What positions was Richards Industries struggling to fill? Is there a particular credential you wanted your workers to obtain?

We've had difficulty finding skilled machine operators. In the past we've hired people with no skills and trained them internally with job shadowing, on-the-job training, and some in-house classroom work. The learning curve can be several years. It has become more and more difficult to find machine operators and we have to do something about this because a significant percentage of our workforce will be nearing or at retirement age in the near future.

How did Richards Industries get involved with Cincinnati State and the Advanced Manufacturing Industry Partnership? Can you describe the apprenticeship program?

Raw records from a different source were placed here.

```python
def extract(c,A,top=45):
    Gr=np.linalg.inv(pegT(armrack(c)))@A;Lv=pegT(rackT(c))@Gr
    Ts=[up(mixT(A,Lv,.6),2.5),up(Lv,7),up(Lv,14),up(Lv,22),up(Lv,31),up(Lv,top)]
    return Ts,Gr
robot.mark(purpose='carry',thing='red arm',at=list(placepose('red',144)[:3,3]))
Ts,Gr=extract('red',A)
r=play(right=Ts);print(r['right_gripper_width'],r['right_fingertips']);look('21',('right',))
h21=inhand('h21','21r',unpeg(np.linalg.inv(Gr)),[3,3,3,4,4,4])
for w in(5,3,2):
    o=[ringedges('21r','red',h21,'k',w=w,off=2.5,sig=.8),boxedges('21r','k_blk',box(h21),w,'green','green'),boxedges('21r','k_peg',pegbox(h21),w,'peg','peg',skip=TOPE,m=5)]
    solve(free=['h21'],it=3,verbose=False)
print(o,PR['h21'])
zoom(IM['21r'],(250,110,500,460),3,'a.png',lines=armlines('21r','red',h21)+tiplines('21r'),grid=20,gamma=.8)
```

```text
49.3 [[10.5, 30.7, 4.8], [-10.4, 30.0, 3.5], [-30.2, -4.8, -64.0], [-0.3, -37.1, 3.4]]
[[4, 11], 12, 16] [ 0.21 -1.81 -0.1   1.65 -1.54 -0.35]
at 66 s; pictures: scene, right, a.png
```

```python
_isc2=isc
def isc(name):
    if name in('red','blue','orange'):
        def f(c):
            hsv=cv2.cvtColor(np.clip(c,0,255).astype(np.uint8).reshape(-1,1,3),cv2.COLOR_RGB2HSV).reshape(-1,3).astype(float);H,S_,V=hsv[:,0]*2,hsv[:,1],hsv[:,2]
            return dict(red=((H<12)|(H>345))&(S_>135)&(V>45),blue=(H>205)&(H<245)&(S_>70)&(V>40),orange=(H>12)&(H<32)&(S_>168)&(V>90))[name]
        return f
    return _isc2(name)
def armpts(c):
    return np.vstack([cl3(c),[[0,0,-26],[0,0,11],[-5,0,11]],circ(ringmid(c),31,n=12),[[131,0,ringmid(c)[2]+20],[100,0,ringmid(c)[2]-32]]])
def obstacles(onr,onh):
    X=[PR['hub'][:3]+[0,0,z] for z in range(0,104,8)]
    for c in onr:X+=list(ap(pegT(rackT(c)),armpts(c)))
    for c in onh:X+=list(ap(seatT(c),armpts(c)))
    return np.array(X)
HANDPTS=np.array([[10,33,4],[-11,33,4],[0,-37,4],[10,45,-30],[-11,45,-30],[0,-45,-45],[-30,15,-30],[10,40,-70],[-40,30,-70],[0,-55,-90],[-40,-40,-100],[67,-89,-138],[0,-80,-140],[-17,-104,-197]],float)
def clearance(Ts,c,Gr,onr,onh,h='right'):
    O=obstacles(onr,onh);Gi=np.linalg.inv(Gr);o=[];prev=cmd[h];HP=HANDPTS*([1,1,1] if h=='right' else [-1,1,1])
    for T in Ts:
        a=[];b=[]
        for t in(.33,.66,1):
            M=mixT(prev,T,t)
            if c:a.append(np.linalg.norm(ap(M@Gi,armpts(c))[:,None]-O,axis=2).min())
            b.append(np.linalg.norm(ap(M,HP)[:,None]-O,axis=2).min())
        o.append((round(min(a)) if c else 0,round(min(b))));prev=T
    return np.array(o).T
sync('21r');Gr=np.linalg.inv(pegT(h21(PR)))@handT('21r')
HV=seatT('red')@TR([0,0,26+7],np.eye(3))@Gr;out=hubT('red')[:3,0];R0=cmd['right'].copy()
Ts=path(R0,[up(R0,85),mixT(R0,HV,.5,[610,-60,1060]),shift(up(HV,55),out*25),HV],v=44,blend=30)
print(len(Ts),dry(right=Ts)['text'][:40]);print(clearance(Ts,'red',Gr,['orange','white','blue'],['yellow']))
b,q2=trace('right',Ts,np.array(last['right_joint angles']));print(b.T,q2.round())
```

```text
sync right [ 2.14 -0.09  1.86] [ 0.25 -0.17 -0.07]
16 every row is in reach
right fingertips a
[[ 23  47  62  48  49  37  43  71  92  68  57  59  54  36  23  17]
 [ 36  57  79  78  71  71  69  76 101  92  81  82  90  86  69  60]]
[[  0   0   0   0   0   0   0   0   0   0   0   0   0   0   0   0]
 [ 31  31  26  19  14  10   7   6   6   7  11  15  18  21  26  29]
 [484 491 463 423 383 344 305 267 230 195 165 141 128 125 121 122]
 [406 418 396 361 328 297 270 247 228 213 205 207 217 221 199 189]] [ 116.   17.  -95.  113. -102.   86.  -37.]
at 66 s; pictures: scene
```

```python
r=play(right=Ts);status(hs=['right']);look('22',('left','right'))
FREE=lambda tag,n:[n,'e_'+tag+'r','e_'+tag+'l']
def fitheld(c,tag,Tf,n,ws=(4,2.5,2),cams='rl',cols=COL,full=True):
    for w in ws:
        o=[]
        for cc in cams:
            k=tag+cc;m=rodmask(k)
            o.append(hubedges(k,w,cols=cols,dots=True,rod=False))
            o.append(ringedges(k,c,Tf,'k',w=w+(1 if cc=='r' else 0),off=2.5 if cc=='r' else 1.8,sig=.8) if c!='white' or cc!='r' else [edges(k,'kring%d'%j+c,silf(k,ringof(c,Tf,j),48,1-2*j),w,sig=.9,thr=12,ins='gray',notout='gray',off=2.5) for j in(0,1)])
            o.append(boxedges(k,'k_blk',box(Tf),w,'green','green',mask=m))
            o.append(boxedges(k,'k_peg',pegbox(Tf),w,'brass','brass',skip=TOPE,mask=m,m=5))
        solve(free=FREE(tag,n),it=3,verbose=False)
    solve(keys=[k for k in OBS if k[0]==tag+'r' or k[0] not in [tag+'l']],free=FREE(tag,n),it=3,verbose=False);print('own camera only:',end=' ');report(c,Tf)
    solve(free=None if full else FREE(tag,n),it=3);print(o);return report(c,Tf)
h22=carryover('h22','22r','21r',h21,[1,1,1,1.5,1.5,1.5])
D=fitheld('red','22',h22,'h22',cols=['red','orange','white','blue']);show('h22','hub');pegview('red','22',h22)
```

I was introduced to Partners for a Competitive Workforce—a partnership in the Ohio, Kentucky, Indiana tristate region focused on closing the skill gap—a few years ago and joined their Advanced Manufacturing Industry Partnership team. This team meets with educational providers, workforce investment boards, and other companies to help build a skilled manufacturing workforce, and through that relationship I was introduced to Jim Bax, a business manager at Cincinnati State’s Workforce Development Center. Cincinnati State was in process of developing a Machine Operator Level 1 (MO1) program at that time and the companies who are active with the Advanced Manufacturing Industry Partnership were heavily involved with design of the curriculum. We met with Cincinnati State on a regular basis to help design a program that was general enough to apply to most manufacturing companies and meet basic qualifications.

When the MO1 class was developed, Richards sent 10 incumbent workers (and myself!) through that class. Since that time we have had several incumbent workers go through the MO Level 2 course as well. We also hired two students who were enrolled in the class at Cincinnati State on their own.

The Advanced Manufacturing Industry Partnership then created a year-long apprenticeship program that includes MO1 and MO2 curriculum at Cincinnati State as well as ongoing on-the-job training. Students work four, ten-hour days and then attend classes on Fridays or in the evenings. When they complete the program, students receive NIMS certifications as well as college credit. At Richards, a trainee moves up from a classification 1 to a machinist classification 3 within 12-18 months of being hired when going through the apprenticeship program. The move to classification 3 includes significant pay increase as well.

How were you able to pay to enroll your workers in the program? Would you have been able to send them without this funding? 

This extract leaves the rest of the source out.